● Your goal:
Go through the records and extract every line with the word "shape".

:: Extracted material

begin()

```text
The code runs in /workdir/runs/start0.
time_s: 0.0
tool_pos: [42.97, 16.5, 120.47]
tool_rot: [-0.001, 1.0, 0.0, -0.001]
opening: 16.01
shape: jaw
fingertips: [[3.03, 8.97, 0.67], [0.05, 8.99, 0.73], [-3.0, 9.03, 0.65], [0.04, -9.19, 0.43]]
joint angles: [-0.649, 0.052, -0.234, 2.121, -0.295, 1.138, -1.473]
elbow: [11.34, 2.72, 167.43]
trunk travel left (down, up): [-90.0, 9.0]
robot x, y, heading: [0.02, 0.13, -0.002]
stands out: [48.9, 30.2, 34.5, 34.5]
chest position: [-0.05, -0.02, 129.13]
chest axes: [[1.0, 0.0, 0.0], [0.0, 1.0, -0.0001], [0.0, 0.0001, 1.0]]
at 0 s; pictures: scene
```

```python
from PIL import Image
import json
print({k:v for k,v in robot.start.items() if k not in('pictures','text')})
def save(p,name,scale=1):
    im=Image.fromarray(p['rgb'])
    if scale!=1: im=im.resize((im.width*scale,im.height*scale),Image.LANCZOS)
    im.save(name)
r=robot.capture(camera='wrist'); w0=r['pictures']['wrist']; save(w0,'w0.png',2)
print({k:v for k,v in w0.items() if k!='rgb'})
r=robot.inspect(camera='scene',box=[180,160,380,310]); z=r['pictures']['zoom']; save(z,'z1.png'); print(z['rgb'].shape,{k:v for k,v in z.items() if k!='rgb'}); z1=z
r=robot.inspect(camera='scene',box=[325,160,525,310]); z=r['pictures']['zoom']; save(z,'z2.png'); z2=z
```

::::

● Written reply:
shape: jaw
r=robot.inspect(camera='scene',box=[180,160,380,310]); z=r['pictures']['zoom']; save(z,'z1.png'); print(z['rgb'].shape,{k:v for k,v in z.items() if k!='rgb'}); z1=z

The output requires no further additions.